2017 Total Solar Eclipse: What you will see

Sky at Totality (WPDE Graphic)

On Monday August 21, 2017, a total solar eclipse will cut across the entire United States. And wherever you are, you will be able to see it. But what exactly will you see?

Here’s what to expect in our area.

PARTIAL ECLIPSE – Everyone will see this no matter where you live along the Grand Strand, across the Pee Dee or on the Border Belt.

1:15pm - The eclipse begins as the moon touches the sun and takes its first tiny nibble out of the solar disk. During the next hour or so, the moon hides more and more of the sun, but you won’t notice a thing unless you are wearing protective eyewear and looking directly at the sun to see the bite in the sun getting bigger. Make sure you have your protective eyewear on!

2:00pm - 33% of the sun is covered by the moon.

2:15pm - 50% or half of the sun is covered and the light begins to slowly fade, though undetectable at first.

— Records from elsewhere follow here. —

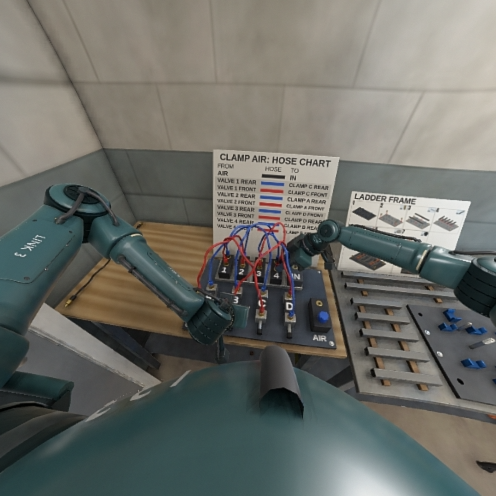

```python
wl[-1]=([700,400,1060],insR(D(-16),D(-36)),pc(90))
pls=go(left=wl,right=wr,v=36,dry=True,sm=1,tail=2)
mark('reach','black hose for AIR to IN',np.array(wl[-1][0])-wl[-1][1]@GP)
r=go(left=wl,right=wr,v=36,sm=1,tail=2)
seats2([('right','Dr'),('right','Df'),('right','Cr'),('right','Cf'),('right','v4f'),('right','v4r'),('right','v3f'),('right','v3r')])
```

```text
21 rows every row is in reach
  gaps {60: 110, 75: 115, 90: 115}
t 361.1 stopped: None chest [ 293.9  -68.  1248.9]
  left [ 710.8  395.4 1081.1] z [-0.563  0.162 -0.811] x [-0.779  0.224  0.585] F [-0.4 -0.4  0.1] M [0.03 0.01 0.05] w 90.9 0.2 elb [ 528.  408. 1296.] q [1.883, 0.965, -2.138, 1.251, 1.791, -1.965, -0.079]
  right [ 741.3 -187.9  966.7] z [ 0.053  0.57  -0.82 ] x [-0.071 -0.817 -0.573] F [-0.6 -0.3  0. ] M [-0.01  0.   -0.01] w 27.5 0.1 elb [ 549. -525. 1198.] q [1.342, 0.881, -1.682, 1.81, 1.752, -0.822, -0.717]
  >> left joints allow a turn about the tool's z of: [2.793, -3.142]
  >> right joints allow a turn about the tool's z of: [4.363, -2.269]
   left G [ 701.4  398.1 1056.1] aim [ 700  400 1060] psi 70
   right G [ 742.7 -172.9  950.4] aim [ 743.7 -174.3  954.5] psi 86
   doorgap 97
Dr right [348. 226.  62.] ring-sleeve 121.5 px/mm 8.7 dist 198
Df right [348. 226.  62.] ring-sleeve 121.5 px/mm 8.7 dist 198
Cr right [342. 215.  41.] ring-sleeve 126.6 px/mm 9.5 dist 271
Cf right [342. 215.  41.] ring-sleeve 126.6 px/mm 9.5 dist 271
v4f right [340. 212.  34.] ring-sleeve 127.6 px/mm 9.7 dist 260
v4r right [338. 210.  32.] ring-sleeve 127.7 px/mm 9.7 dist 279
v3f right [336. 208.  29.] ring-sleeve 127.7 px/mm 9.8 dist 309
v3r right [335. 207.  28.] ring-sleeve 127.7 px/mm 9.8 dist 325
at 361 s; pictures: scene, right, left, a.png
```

2:35pm - 2:45pm - 85% - 99% of the sun is covered. The sky is gradually getting darker and takes on a dark blue hue while objects on the ground take on hues of gray, much like you see in the shadows at sunset. It’s as if someone is gradually dimming the lights. Shadows become sharper and more detailed and the temperature may drop more than 5º. Assuming the sky is clear, Venus will appear west-northwest of the sun. In addition to Venus, the bright star Regulus may appear right above the sun/moon and Mars to the right. It simply looks and feels eerie outside. It’s important to remember that even with 99% of the sun covered, you still must protect your eyes!

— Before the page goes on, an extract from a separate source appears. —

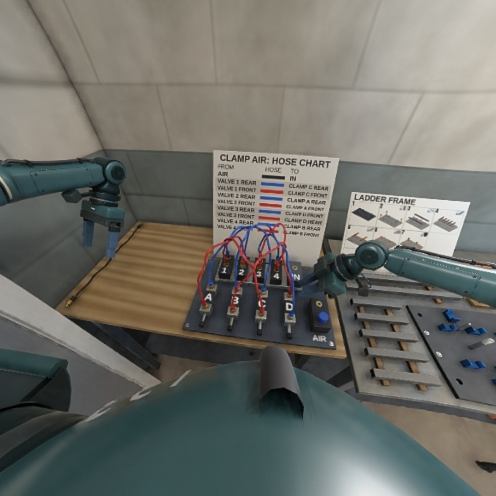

If you’re not in the path of totality, that’s as good as it gets. The moon will gradually move away revealing more of the sun and by 4:15pm, the eclipse is over.

For those in the path of totality, the very best is yet to come. It’s a sight like no other. It’s compelled people to travel to the path from all over the world. While you may think 99% coverage is good enough, it isn’t.

Even when 99% of the sun is covered by the moon, that remaining 1% of sun light still produces 10,000 times more light as a full moon! That's more than enough light to hide amazing celestial objects in the heavens only seen during totality. I can’t stress it enough…get to totality!

TOTAL SOLAR ECLIPSE - Southern Williamsburg & southern Georgetown counties. If you live along or south of a line from Kingstree, Andrews, Georgetown & Pawleys Island, you’ll experience totality!

Here’s what happens in those precious few minutes leading up to and during totality. Keep in mind, it’s going to happen very quickly.

2:45-2:48pm In the last few minutes before totality, the sky surrounding the sun grows darker quickly and will turn from deep blue to twilight blue, and then to bluish-black. Additional stars and planets will pop out of nowhere and animals start to settle in as if night is falling.

In the last few seconds before totality, the moon’s shadow suddenly springs up out of the Earth and takes over the whole sky like a gigantic curtain being pulled over you at supersonic speed. On the ground, your shadow will become clear and thin, and then will vanish completely as the sun's light fades.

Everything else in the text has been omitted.